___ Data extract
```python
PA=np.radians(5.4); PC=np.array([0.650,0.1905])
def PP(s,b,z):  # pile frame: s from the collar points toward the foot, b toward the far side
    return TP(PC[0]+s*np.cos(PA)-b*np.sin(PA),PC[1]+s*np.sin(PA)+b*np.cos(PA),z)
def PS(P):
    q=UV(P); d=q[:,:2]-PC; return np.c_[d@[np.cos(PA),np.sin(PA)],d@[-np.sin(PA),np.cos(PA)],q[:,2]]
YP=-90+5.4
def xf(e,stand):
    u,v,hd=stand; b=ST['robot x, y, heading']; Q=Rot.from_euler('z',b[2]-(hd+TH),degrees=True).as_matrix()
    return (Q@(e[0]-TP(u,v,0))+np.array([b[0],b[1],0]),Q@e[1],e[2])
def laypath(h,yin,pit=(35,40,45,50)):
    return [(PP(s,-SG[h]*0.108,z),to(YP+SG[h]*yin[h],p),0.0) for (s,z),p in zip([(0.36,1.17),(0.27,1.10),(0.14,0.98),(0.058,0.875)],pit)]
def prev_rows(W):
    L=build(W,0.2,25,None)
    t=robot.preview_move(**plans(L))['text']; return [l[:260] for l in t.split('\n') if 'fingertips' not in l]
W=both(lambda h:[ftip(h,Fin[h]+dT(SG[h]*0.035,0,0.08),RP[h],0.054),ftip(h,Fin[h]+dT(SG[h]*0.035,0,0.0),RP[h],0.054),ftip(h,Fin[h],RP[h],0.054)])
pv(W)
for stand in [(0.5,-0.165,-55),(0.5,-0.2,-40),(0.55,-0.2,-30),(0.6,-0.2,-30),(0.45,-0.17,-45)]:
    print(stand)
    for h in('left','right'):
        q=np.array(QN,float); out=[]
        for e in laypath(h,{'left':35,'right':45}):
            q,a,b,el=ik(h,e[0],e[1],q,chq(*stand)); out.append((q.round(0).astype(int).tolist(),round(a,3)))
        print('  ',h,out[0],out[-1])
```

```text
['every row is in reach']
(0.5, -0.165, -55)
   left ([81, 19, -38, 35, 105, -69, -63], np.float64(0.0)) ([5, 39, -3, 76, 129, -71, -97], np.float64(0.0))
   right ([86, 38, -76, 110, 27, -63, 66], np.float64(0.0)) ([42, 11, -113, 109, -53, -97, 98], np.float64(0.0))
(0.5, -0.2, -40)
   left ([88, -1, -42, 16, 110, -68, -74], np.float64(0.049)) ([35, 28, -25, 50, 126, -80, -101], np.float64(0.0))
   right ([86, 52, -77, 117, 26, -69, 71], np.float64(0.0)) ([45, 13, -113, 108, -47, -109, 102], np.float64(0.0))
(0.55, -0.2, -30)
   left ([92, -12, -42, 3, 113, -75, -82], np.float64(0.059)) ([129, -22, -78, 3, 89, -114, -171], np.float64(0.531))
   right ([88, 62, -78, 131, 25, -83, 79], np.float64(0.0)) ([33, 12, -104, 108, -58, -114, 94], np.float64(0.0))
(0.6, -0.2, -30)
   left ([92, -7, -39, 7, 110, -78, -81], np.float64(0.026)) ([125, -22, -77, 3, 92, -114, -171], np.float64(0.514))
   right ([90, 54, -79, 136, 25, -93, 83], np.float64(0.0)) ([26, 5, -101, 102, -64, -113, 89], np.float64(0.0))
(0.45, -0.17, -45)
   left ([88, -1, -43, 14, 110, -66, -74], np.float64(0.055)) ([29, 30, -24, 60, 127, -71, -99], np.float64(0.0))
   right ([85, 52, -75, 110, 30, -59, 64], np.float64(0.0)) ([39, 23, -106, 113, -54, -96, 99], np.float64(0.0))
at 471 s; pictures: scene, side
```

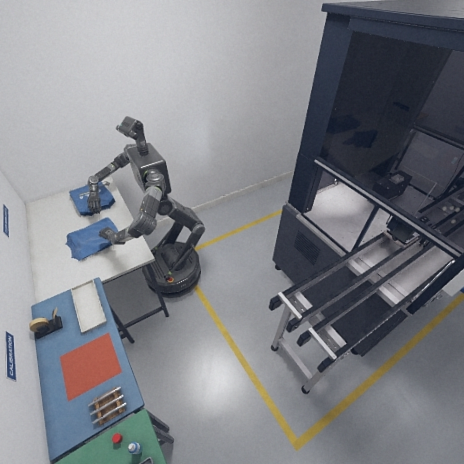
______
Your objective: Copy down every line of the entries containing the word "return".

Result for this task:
    return TP(PC[0]+s*np.cos(PA)-b*np.sin(PA),PC[1]+s*np.sin(PA)+b*np.cos(PA),z)
    q=UV(P); d=q[:,:2]-PC; return np.c_[d@[np.cos(PA),np.sin(PA)],d@[-np.sin(PA),np.cos(PA)],q[:,2]]
    return (Q@(e[0]-TP(u,v,0))+np.array([b[0],b[1],0]),Q@e[1],e[2])
    return [(PP(s,-SG[h]*0.108,z),to(YP+SG[h]*yin[h],p),0.0) for (s,z),p in zip([(0.36,1.17),(0.27,1.10),(0.14,0.98),(0.058,0.875)],pit)]
    t=robot.preview_move(**plans(L))['text']; return [l[:260] for l in t.split('\n') if 'fingertips' not in l]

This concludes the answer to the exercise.